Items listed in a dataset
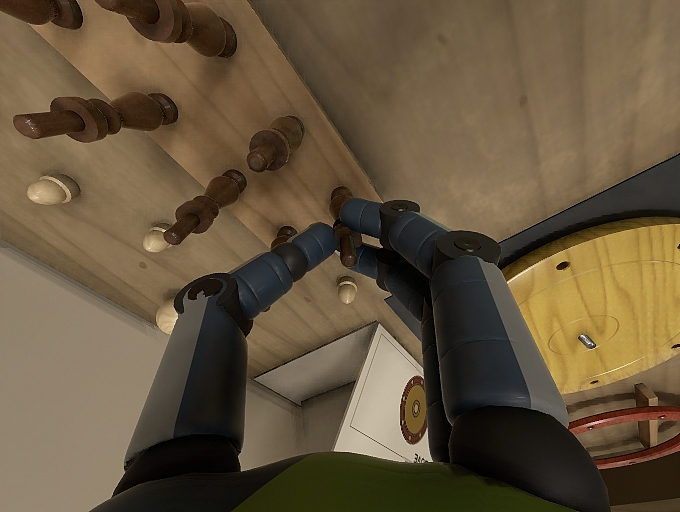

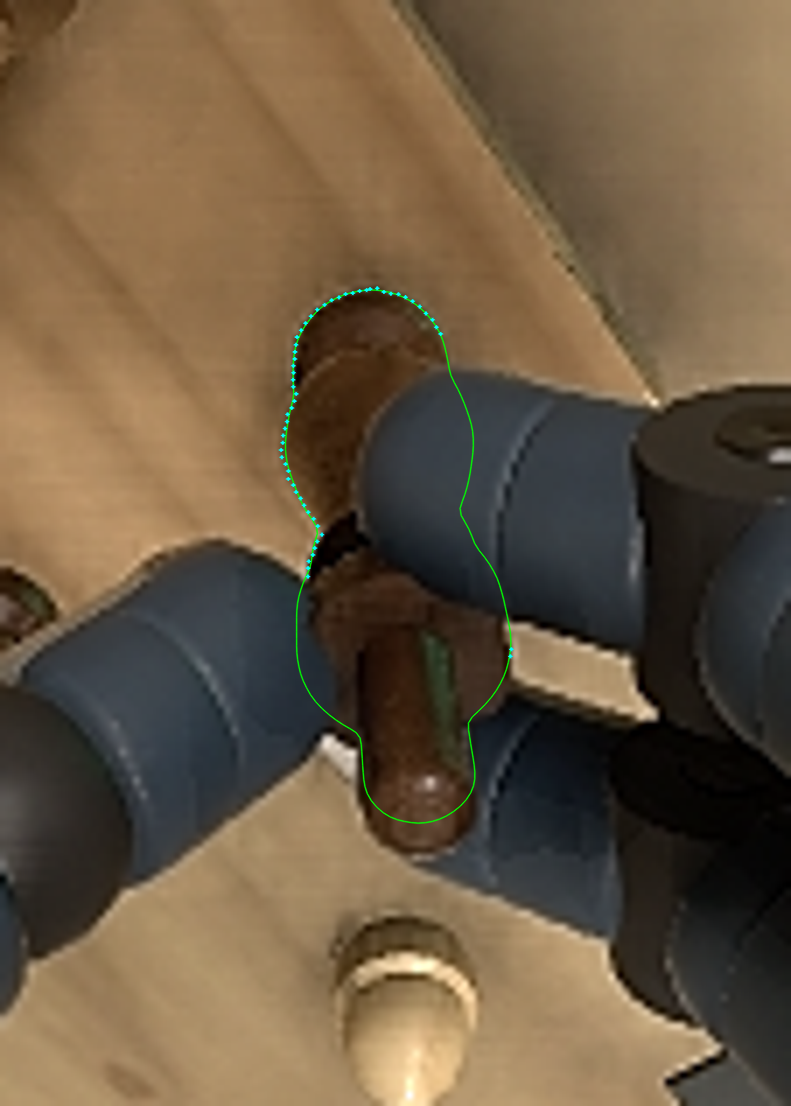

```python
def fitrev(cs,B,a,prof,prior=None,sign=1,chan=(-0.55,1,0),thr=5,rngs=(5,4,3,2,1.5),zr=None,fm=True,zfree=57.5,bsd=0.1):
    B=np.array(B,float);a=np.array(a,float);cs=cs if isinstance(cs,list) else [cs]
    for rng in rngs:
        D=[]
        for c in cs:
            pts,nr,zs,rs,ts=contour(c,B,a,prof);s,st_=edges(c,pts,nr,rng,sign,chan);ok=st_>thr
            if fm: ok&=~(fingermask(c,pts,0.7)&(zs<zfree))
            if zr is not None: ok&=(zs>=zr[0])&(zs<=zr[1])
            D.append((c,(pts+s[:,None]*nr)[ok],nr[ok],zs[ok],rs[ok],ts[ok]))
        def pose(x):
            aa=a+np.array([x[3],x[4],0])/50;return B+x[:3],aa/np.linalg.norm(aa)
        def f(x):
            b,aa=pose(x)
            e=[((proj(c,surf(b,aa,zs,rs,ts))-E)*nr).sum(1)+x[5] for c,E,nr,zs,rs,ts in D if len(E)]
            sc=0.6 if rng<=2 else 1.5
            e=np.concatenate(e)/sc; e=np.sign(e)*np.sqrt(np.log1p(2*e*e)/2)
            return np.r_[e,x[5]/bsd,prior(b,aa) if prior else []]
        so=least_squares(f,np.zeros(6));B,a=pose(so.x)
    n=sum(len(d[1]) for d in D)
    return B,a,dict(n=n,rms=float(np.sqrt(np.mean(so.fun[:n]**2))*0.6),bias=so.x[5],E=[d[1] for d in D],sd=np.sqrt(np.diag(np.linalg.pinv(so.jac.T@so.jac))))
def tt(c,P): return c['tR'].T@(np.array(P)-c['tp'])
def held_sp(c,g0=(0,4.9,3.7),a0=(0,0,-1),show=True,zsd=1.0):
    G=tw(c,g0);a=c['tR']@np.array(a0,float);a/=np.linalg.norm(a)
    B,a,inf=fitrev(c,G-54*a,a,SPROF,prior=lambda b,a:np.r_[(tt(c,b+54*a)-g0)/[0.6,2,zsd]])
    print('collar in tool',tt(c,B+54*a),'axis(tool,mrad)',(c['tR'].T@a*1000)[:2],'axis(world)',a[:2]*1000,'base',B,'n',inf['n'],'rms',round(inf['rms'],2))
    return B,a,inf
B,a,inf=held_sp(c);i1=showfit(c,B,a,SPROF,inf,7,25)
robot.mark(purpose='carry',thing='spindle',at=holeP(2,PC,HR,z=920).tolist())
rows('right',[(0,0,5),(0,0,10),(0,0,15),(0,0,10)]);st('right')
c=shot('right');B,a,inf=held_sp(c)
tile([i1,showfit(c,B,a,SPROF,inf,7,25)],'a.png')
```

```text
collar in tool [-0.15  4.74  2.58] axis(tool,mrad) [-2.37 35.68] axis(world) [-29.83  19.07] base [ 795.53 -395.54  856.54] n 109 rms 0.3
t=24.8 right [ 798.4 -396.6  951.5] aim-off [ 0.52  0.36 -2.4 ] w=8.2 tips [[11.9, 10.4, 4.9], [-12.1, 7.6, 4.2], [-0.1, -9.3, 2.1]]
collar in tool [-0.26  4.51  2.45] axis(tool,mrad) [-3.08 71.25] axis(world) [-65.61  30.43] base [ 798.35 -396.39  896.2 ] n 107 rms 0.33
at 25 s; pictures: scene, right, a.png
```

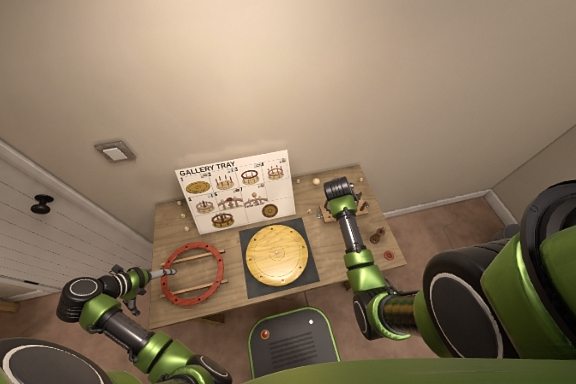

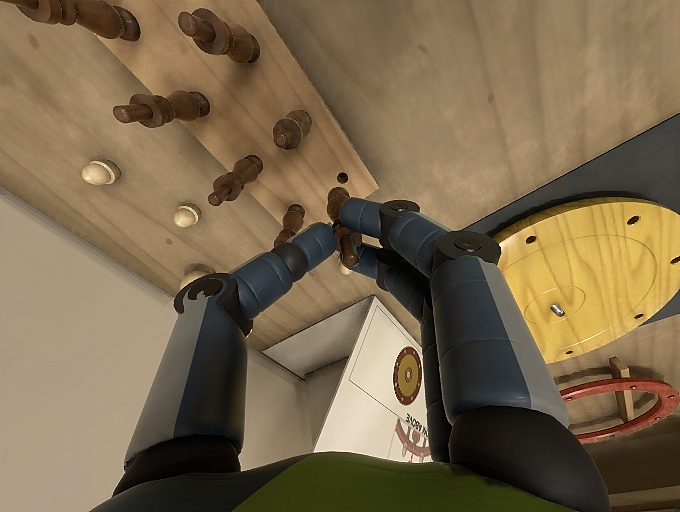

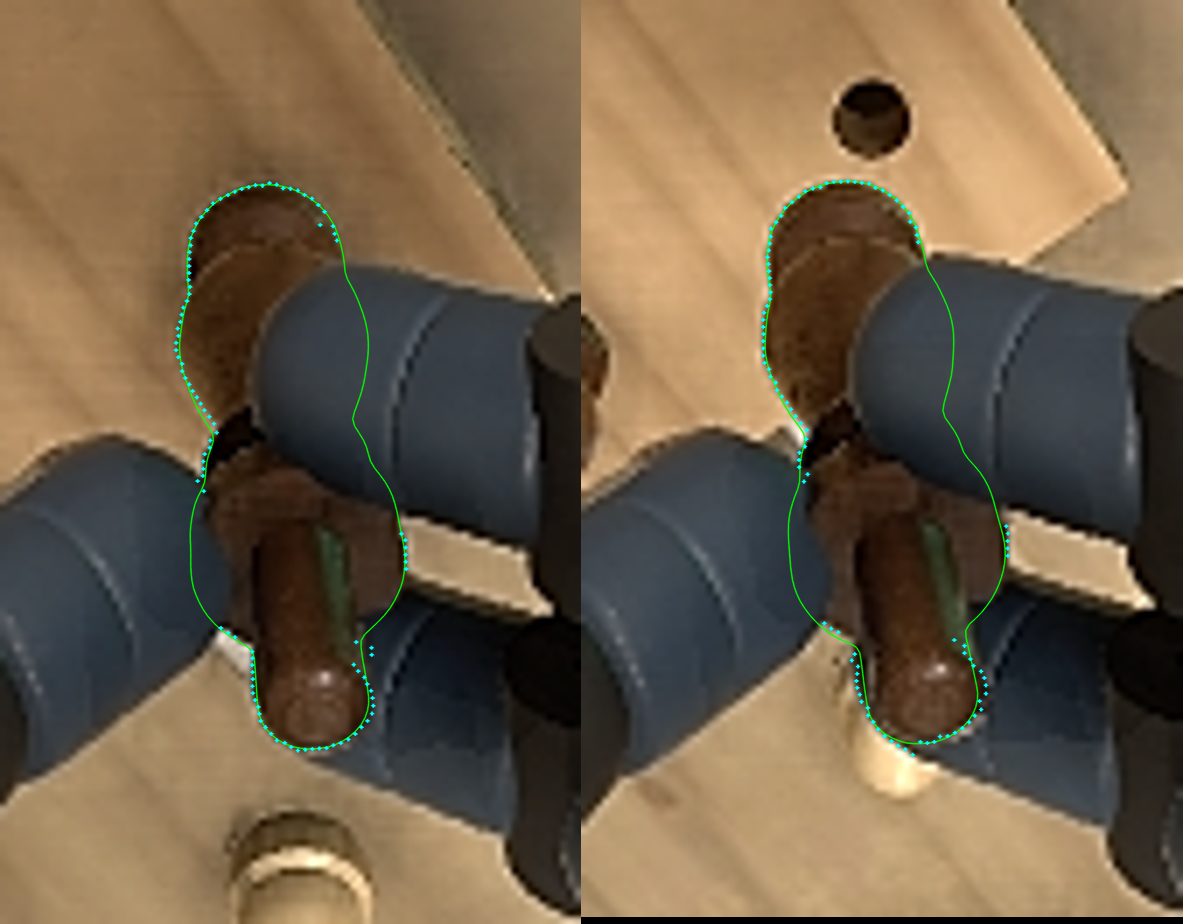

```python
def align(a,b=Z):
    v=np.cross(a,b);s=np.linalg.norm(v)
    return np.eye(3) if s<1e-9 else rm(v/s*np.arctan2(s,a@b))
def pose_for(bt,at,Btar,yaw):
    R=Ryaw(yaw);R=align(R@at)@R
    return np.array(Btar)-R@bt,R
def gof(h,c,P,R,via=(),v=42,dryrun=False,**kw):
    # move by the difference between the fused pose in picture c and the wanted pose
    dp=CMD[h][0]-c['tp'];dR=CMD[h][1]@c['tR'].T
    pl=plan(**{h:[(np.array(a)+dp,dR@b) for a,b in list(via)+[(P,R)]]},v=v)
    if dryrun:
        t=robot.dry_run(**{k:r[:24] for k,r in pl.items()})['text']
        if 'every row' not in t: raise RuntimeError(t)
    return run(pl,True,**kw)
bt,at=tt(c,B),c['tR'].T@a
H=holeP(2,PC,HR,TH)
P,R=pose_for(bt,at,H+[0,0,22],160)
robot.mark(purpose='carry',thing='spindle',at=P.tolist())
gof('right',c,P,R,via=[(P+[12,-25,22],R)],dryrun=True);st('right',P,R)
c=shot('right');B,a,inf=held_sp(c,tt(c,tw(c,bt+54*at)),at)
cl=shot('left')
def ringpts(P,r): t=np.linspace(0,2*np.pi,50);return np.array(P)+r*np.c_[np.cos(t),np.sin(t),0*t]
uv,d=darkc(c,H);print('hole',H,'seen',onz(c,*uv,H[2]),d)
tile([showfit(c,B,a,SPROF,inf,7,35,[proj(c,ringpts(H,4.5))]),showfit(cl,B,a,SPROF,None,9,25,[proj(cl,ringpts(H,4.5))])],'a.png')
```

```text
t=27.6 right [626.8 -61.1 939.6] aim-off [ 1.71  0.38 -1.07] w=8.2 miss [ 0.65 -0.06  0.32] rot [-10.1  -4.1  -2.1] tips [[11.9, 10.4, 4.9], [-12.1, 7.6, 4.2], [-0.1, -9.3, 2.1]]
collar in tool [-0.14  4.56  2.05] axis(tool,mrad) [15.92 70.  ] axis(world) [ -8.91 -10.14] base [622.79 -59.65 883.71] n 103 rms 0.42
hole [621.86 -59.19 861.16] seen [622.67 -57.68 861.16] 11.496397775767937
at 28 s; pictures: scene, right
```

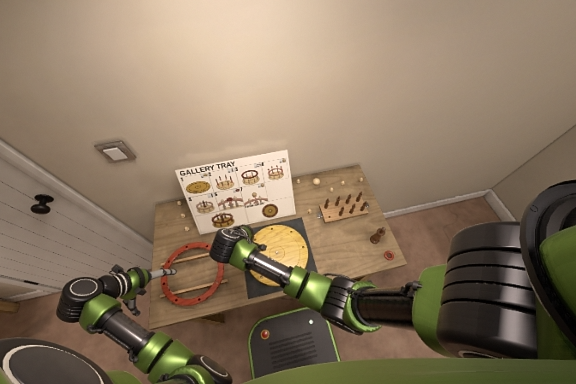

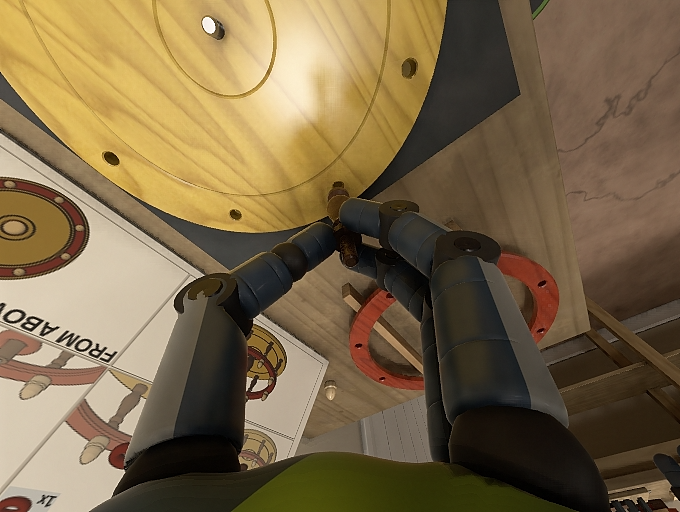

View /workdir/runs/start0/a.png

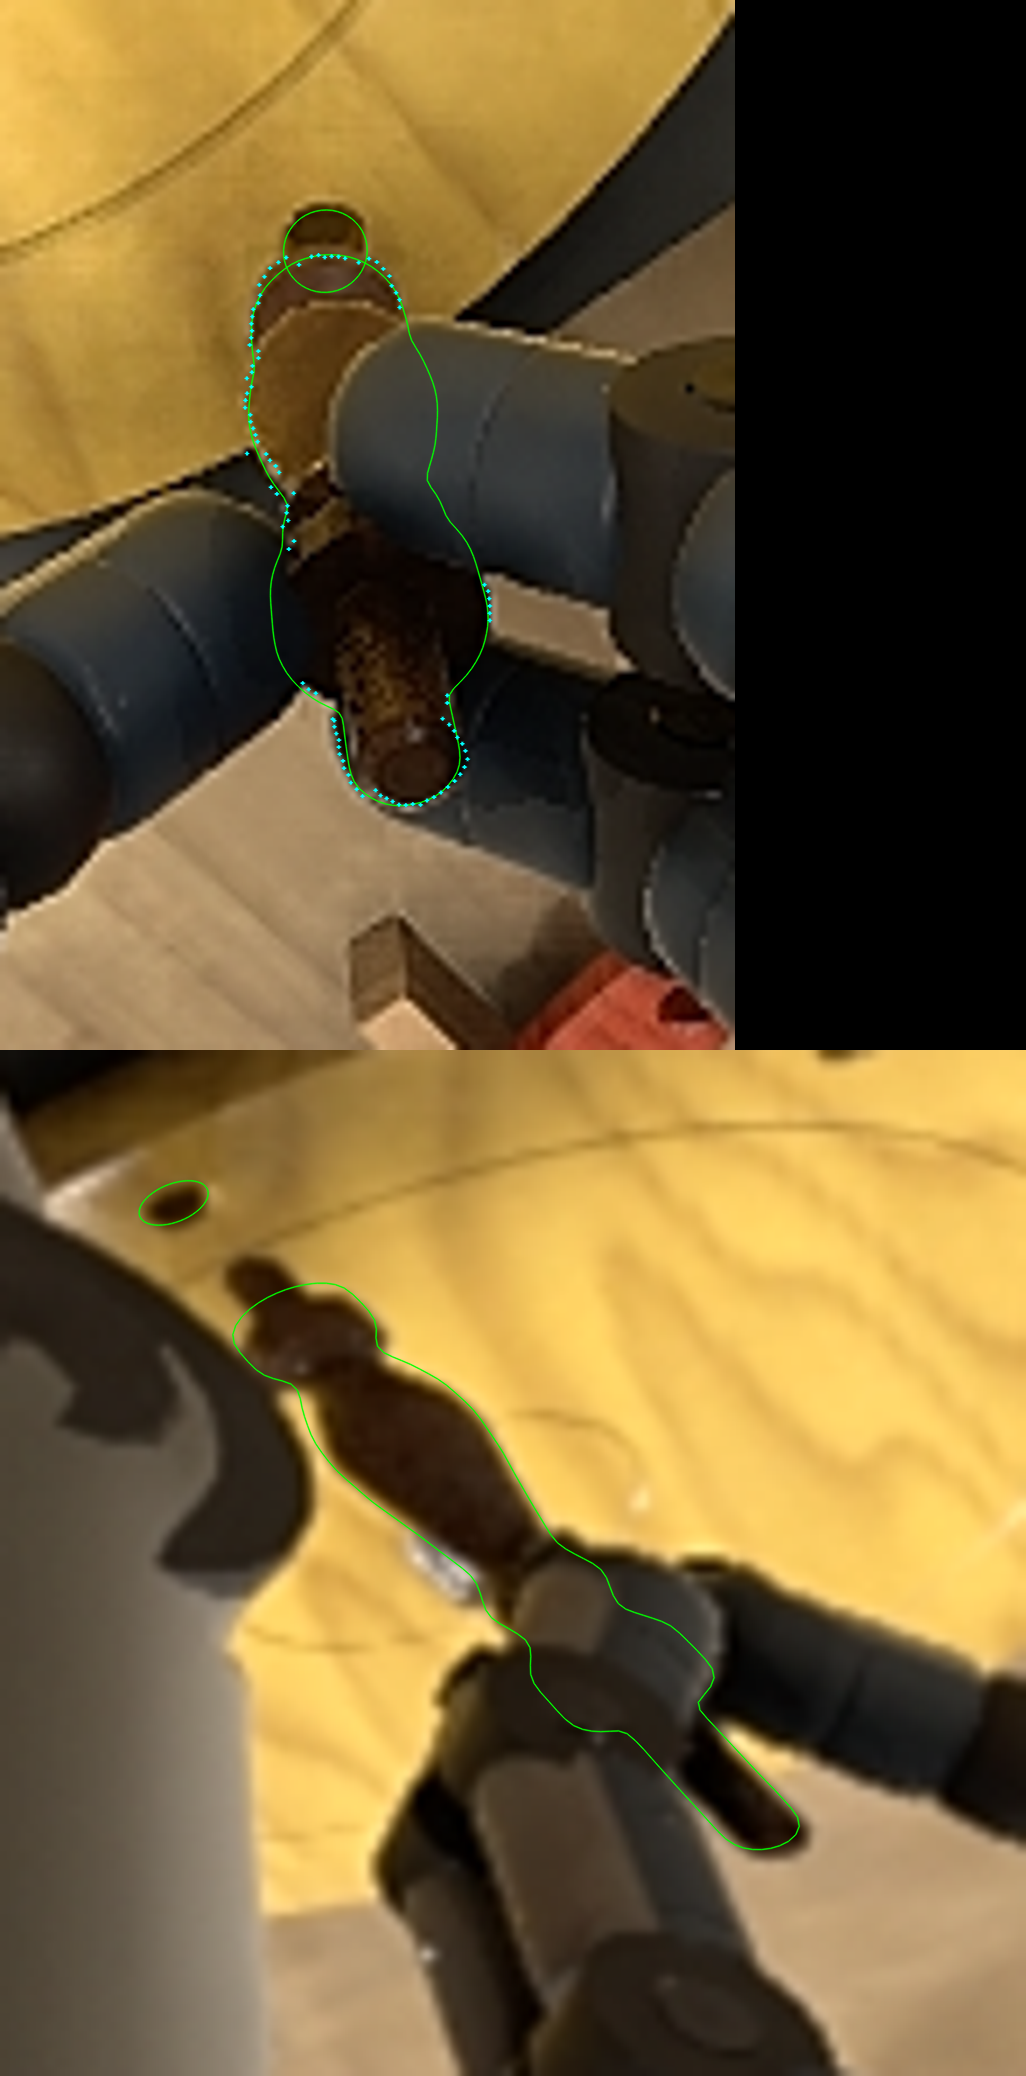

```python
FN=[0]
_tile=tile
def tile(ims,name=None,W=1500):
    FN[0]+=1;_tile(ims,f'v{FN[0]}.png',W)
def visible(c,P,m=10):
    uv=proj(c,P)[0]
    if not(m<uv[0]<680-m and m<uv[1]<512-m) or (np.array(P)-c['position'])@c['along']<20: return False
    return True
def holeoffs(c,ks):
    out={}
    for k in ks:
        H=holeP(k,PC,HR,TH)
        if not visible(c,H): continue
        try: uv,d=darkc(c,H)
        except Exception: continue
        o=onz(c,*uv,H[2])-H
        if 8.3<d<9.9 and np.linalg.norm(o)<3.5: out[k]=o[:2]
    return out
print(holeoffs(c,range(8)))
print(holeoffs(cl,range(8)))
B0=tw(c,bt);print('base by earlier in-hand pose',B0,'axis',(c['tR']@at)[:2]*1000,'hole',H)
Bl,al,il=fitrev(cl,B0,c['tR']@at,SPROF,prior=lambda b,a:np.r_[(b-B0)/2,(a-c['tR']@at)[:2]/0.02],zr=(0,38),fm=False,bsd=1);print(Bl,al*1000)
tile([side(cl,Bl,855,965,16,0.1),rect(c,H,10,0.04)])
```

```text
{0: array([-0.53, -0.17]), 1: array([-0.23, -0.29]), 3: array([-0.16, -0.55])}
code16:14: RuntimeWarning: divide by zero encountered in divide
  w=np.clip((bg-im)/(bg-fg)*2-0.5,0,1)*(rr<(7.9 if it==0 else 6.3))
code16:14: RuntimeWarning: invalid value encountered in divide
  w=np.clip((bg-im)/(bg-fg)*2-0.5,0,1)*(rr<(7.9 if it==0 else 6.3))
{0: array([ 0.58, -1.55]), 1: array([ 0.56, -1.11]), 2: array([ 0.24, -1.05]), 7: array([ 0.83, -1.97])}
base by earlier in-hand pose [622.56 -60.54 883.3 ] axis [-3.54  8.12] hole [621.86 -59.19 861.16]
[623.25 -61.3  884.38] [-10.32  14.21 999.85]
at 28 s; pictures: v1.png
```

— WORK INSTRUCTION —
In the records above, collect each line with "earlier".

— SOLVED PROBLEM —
B0=tw(c,bt);print('base by earlier in-hand pose',B0,'axis',(c['tR']@at)[:2]*1000,'hole',H)
base by earlier in-hand pose [622.56 -60.54 883.3 ] axis [-3.54  8.12] hole [621.86 -59.19 861.16]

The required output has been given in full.